A novel observation coming from our data is to characterize for the first time as dapagliflozin acutely acts as a purely “glucoretic” compound; in other words, beside glycosuria, it increases free water excretion without modifying the urinary electrolyte profile.

A common, and likely incorrect concept, is that SGLT2 inhibitors exert a beneficial natriuretic effect, even though few studies have so far measured natriuresis during SGLT2 inhibition in type 2 diabetes [7]. Recently, a transient increase in urinary sodium and chloride excretion has been reported with empagliflozin [7, 44]; we could not confirm this observation with dapagliflozin. The lack of variation in natriuresis, even after a 2-day treatment, supports the hypothesis of an increased expression and/or functional activity of other sodium transporters that might account for an immediately increased distal Na reabsorption.
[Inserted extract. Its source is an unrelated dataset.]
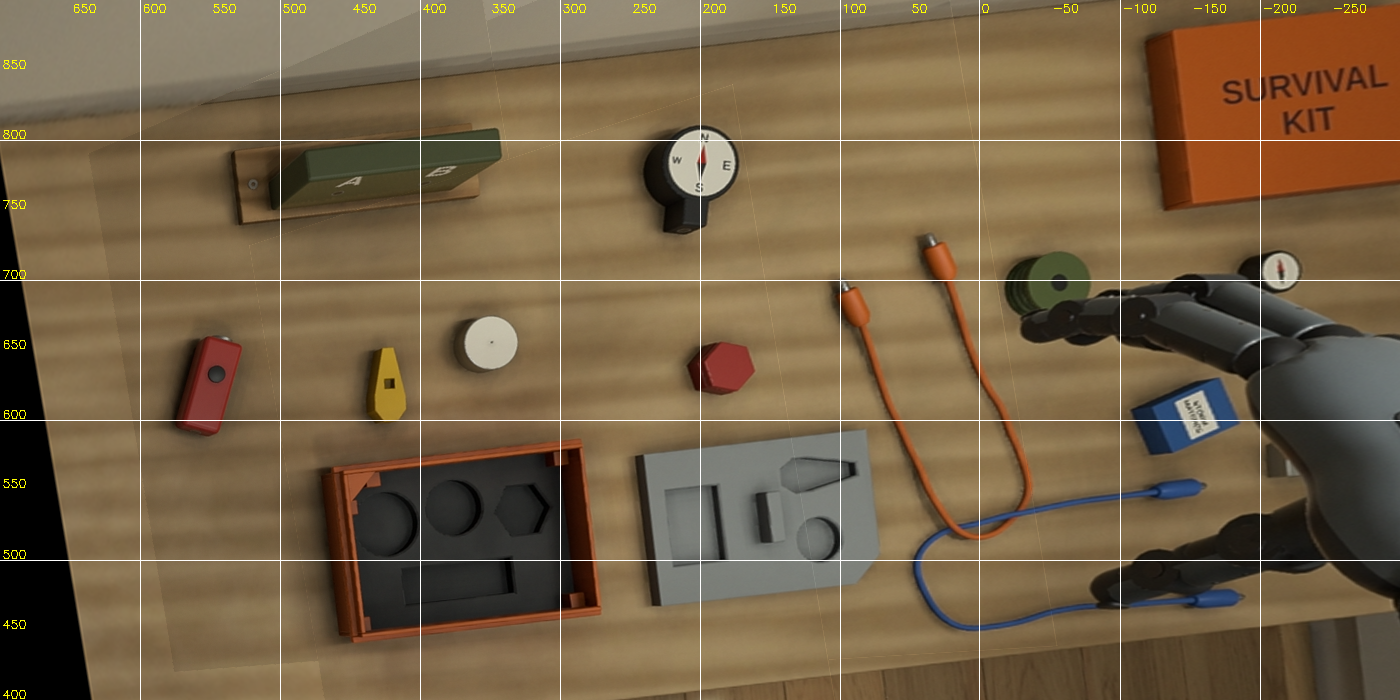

It is unlikely that the lack of change in natriuresis is attributable to the baseline small difference in serum osmolarity, more likely influenced by baseline difference in haematocrit.
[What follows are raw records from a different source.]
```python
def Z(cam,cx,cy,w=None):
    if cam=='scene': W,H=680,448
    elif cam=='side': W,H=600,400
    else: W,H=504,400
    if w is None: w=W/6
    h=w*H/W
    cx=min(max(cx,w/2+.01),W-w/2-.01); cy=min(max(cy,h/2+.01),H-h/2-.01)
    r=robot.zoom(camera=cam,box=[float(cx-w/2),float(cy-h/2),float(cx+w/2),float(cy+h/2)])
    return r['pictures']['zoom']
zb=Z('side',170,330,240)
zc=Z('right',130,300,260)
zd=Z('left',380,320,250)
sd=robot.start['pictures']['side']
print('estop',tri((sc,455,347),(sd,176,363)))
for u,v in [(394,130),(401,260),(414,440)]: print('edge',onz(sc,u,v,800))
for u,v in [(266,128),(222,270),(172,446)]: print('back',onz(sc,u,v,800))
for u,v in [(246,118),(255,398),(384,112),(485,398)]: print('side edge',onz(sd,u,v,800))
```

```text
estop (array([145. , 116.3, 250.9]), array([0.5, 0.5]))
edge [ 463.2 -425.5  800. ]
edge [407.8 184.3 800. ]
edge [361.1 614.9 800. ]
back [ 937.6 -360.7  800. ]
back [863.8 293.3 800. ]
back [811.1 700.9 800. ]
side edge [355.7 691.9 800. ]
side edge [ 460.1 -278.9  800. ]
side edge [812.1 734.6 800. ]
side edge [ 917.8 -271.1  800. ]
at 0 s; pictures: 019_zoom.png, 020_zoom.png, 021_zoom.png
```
Furthermore, acute variations in serum potassium levels were not observed in the present study. In a similar experimental setting, empagliflozin induces a modest, albeit significant increase in serum potassium levels [7, 44]. We cannot exclude that this different behaviour might be due to the different SGLT2 selectivity of the two drugs; however, this selective action on the free water pool can be regarded as a clinically advantageous effect respect to diuresis induced by classic thiazide compounds.

Another small mechanistic contribution of the present study is to show here that an increased serum magnesium level following SGLT2 inhibition, recently reported by an ample meta-analysis [45], is an immediate effect. Interestingly, magnesium in the high-normality range, is associated with a lower cardiovascular risk [46]. Furthermore, magnesium supplementation exerts favorable effects on endothelial function in individuals at risk for diabetes [47, 48], suggesting another possible mechanism through which SGLT2 inhibitors achieve vascular protection.

Some limitations of the present study should be acknowledged. First, this is a pilot study; though performed in a carefully selected population, the promising beneficial effects of dapagliflozin on endothelial function should be confirmed in larger cohorts and by randomized clinical trials. This is particularly relevant, since adjustment for known determinants of vascular function (i.e. brachial artery diameter for FMD), crucial for the interpretation of our findings [49], was not possible in the present study due to the small sample size. Second, before the described acute vascular effects can translate to an effective reduction of the cardiovascular risk, a demonstration of a long-lasting improvement in vascular function is necessary.